A global economic crisis, rising regional political tensions, and a dismal outlook to the macro economic stance all make for an exceptionally tumultuous atmosphere to navigate through. Nevertheless, the United Arab Emirates led by its capital Abu Dhabi, has met these challenges head on while spear heading invigorating initiatives that would keep this nation ahead of the pack. The UAE just introduced a game-changing investment law, which allows for up to 100 per cent ownership to foreign investors in various sectors and is expected to further excite and attract private and foreign direct investments into the country. The laws will be finally introduced in the last quarter of this year making for an exceptionally exciting H2 2018.
This law, enthusiastically awaited by the commercial community, is expected to change not only the investment landscape of the UAE, but also create significant growth opportunities attracting more foreign direct investments (especially into the non-oil sectors) and enhance the SMEs contribution to GDP. It will make way for a more lenient fiscal policy, significant inflow of investment in infrastructure and increase private investment momentum for years to come.

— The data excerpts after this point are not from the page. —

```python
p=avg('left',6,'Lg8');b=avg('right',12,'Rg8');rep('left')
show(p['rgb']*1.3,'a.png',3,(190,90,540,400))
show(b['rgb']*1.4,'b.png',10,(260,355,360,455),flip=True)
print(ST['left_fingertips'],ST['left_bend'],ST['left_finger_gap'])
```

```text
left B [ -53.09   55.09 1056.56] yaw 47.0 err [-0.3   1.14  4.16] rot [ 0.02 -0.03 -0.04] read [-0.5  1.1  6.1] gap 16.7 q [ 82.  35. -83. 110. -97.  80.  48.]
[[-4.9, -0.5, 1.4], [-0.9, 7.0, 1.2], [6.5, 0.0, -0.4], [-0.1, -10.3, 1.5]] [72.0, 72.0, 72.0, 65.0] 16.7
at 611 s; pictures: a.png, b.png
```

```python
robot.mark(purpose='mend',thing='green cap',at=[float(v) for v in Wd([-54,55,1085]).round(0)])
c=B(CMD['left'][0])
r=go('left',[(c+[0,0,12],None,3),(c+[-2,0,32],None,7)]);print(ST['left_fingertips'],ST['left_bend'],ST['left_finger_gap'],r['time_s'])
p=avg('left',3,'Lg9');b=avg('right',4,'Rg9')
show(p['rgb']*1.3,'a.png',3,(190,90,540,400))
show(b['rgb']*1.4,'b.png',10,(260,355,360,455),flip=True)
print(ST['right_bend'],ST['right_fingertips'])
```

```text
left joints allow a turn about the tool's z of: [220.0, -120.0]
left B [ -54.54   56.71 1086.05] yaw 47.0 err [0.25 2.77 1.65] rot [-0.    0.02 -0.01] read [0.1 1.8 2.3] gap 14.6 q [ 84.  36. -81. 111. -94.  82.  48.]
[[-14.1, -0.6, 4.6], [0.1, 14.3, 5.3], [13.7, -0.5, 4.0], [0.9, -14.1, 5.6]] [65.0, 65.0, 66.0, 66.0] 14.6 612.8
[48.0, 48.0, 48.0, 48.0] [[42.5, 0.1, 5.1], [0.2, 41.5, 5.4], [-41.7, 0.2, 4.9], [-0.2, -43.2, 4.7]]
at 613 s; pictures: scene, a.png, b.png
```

“Economists expect an annual surge of up to 15-20 per cent in FDI flow once the law comes into effect. In 2017, the UAE remained the main destination of FDI inflows at about $11 billion, accounting for 22 per cent of total foreign direct investment to the Middle East and North Africa region”, according to Garbis Iradian, Chief Economist at the Washington-based Institute of International Finance.
Abu Dhabi has further added to these remarkable changes by introducing a very robust program of investing back into the local economy and to further enhance the capital’s micro economy. The billions of dirhams of potential support will be earmarked to building infrastructure, legislative projects, developing tourism, enhanced industrial and social projects, expanding leisure sectors and creating additional free zones to attract both foreign investors and entice local ones.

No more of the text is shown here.